Why did God confuse the tongues at Babel?


The Confusion of Tongues at Babel

This story of the confusion of tongues at the tower of Babel is found in Genesis 11:

6   And the LORD said, Behold, the people is one, and they have all one language; and this they begin to do: and now nothing will be restrained from them, which they have imagined to do.

7   Go to, let us go down, and there confound their language, that they may not understand one another’s speech.

8   So the LORD scattered them abroad from thence upon the face of all the earth: and they left off to build the city.

9   Therefore is the name of it called Babel; because the LORD did there confound the language of all the earth: and from thence did the LORD scatter them abroad upon the face of all the earth.

Many generations after Noah, people traveled to a plain in the Middle East and settled there. Then they said to one another, “Let’s build a city and a tower, and let’s make a name for ourselves, so we won’t be scattered around the whole earth” (Genesis 11:4). The people made a tower designed for worshiping the sun and the heavenly bodies. Mankind had chosen to worship God’s creations instead of the Lord Himself.

By centralizing around the tower of Babel, people chose to disregard God’s command to go out and fill the earth. God had told Noah to replenish, or fill, the earth (Genesis 9:1) and not centralize. The concentration of human beings has always encouraged immorality and vice. Cities have ever been hotbeds of crime. In such environments Satan finds less resistance to his attacks. By contrast, in smaller communities people tend to live more in harmony with each other and in close touch with nature.

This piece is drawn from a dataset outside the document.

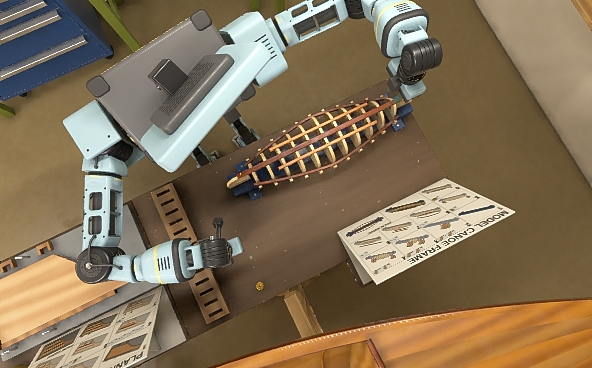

Men wanted to build the tower of Babel in the hope of finding security through the works of their hands. They chose to forget that true security comes only in trusting and obeying God. Such a tower would protect them against attack, and enable them, they believed, to escape another flood—which God had promised should never come (Genesis 9:11). The Tower of Babel represented doubt of God’s word and defiance to His will. This was but the first step in an evil master plan to control the world.

God did not wish again to destroy mankind. Wickedness had not as yet reached the limits to which it had gone before the Flood, and the Lord determined to stop it before it should again reach that point. By confusing the tongues or languages and thus forcing them to separate, God designed to forestall future united action. Each of the groups might yet pursue an evil course, but the division of society into many groups and tongues would prevent unified works of evil.

So, the Lord confused their tongues, causing them to stop building the city. The Lord wanted His faithful children to have the freedom of worshiping Him without being forbidden to do so by the centralized government. The confusion of tongues at the tower of Babel caused the builders to be scattered far and wide, with the result that afterwards the human family was dispersed to most parts of the world.